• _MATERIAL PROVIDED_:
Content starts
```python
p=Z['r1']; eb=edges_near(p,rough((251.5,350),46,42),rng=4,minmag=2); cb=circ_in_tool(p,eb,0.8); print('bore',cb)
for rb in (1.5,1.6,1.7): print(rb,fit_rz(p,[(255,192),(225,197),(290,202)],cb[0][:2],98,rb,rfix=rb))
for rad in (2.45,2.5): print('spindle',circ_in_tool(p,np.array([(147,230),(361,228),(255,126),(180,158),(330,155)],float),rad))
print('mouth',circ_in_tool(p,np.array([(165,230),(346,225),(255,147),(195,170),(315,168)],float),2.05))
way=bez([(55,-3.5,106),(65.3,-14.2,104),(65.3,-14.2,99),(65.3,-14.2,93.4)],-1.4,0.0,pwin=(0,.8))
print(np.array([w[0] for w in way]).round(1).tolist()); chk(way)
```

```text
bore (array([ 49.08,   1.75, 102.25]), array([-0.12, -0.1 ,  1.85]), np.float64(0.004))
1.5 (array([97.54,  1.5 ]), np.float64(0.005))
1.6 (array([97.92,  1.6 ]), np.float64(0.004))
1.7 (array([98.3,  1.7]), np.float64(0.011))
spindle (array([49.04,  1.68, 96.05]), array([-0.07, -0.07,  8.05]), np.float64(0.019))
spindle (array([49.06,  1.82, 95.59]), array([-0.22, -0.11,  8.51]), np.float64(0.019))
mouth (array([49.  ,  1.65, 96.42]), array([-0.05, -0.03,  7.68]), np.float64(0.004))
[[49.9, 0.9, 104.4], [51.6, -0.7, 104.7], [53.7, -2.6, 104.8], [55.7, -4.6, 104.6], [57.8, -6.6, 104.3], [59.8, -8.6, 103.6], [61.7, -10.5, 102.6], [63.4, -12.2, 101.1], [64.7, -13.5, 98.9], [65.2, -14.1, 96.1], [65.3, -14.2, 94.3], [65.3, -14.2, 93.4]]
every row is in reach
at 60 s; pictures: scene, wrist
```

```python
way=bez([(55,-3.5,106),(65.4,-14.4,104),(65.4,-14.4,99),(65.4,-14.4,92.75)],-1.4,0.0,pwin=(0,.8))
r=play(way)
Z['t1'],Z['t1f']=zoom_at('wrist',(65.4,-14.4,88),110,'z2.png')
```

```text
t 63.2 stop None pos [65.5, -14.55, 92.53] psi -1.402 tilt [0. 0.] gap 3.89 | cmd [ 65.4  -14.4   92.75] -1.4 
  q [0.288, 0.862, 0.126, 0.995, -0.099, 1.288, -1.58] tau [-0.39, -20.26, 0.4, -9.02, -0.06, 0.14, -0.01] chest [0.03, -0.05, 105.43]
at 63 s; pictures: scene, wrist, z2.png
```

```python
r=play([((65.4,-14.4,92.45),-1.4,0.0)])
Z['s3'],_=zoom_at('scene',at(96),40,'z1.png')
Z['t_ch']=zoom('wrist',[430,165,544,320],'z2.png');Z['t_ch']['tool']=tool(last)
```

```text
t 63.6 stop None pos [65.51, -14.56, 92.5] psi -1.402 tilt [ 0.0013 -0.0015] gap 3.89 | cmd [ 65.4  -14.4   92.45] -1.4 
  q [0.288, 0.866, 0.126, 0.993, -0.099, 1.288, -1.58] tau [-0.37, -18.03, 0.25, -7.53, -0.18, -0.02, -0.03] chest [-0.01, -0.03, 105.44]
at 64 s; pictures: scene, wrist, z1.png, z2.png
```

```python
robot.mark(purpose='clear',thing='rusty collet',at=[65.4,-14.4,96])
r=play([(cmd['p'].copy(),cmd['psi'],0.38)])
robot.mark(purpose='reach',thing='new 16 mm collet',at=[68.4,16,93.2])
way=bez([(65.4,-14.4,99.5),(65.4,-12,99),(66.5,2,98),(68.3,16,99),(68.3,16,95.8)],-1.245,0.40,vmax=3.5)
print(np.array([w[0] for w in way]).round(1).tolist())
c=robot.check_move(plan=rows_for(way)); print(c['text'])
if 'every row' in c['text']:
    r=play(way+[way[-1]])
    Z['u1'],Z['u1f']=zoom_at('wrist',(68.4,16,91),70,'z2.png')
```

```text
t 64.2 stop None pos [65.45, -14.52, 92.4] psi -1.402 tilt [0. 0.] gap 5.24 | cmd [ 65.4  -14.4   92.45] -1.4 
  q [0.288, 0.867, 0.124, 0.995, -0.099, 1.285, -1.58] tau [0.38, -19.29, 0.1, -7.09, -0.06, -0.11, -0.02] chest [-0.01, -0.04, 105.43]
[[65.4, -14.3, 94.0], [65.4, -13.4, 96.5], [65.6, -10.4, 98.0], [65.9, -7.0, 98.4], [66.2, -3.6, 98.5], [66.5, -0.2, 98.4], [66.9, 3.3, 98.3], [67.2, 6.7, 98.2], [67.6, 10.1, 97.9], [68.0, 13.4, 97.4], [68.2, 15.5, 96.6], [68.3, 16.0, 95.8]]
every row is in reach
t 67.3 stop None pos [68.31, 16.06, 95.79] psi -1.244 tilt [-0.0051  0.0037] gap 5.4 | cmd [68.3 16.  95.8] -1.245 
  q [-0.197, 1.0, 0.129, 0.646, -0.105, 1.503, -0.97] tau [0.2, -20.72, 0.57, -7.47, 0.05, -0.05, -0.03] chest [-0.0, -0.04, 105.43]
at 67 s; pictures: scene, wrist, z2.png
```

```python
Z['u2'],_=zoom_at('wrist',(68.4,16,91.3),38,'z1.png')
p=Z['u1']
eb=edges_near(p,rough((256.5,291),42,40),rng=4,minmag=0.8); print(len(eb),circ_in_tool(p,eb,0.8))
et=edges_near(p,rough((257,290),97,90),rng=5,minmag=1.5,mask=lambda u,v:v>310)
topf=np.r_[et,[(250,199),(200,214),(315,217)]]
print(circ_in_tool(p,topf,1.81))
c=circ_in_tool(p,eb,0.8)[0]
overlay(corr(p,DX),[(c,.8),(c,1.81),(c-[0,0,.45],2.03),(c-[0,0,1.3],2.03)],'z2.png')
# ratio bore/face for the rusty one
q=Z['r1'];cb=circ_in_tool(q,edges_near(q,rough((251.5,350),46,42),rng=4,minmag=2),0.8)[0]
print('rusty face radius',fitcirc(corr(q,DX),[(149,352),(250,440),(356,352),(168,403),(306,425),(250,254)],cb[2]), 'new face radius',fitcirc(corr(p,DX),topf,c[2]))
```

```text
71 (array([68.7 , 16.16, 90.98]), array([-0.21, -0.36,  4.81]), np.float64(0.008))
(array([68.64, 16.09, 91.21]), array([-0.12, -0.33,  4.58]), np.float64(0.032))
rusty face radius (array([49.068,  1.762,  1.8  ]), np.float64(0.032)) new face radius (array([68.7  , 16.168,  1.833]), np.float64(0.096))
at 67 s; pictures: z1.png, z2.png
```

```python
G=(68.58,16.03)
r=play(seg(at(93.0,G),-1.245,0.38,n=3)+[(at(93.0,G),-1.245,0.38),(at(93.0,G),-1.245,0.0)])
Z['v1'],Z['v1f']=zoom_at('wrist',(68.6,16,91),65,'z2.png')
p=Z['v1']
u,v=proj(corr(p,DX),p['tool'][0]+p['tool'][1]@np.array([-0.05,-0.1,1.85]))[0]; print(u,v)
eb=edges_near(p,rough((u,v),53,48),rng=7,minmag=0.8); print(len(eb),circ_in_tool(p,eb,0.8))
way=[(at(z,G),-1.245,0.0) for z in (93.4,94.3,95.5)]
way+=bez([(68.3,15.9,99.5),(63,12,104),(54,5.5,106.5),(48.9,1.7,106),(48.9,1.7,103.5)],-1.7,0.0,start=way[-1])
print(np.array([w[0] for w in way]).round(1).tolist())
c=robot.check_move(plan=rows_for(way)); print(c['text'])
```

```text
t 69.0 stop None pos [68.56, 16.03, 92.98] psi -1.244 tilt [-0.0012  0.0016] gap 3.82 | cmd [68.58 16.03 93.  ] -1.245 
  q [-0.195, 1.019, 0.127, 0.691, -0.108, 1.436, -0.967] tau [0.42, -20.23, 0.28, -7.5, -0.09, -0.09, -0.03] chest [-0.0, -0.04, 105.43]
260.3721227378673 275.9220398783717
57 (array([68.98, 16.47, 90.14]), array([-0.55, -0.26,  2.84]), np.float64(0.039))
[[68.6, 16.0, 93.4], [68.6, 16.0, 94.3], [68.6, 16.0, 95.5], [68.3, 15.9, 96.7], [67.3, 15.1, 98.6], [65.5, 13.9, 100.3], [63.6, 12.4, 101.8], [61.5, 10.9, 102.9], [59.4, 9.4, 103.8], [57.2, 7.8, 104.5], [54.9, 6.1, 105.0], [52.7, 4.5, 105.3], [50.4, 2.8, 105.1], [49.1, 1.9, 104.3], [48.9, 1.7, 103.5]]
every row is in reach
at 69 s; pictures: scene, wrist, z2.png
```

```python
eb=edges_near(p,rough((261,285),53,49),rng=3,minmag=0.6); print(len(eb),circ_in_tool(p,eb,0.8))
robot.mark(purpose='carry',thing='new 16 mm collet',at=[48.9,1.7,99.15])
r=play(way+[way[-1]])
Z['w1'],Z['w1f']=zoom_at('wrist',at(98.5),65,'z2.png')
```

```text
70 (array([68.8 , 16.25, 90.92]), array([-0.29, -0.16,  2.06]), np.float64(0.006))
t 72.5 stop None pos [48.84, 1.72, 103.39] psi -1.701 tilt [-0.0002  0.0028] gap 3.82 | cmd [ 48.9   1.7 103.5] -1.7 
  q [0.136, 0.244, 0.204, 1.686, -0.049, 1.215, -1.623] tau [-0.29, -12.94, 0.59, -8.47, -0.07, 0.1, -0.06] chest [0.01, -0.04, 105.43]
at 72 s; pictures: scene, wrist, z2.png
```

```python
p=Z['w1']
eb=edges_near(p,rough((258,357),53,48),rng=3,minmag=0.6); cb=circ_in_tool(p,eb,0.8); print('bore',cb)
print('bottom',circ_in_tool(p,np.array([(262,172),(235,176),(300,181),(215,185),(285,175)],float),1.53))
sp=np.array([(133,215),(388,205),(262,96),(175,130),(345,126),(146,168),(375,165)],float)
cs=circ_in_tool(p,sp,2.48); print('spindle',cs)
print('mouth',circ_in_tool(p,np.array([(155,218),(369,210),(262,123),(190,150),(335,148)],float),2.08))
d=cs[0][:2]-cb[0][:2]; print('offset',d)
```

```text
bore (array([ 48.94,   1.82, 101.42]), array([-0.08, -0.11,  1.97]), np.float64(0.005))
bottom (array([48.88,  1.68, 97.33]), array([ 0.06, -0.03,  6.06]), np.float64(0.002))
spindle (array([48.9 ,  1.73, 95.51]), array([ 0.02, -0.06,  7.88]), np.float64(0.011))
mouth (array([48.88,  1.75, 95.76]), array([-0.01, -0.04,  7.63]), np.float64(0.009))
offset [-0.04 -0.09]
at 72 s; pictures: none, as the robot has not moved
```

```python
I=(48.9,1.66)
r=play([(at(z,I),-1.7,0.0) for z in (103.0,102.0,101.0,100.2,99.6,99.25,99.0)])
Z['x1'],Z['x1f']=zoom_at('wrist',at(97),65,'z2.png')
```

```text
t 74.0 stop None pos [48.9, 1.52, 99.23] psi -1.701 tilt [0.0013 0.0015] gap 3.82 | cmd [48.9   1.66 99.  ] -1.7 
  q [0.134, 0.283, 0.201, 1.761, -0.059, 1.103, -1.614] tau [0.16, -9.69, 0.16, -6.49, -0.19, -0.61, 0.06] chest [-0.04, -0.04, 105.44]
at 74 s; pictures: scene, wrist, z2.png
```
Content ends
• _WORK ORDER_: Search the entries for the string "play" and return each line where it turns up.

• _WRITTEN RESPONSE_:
r=play(way)
r=play([((65.4,-14.4,92.45),-1.4,0.0)])
r=play([(cmd['p'].copy(),cmd['psi'],0.38)])
    r=play(way+[way[-1]])
r=play(seg(at(93.0,G),-1.245,0.38,n=3)+[(at(93.0,G),-1.245,0.38),(at(93.0,G),-1.245,0.0)])
r=play(way+[way[-1]])
r=play([(at(z,I),-1.7,0.0) for z in (103.0,102.0,101.0,100.2,99.6,99.25,99.0)])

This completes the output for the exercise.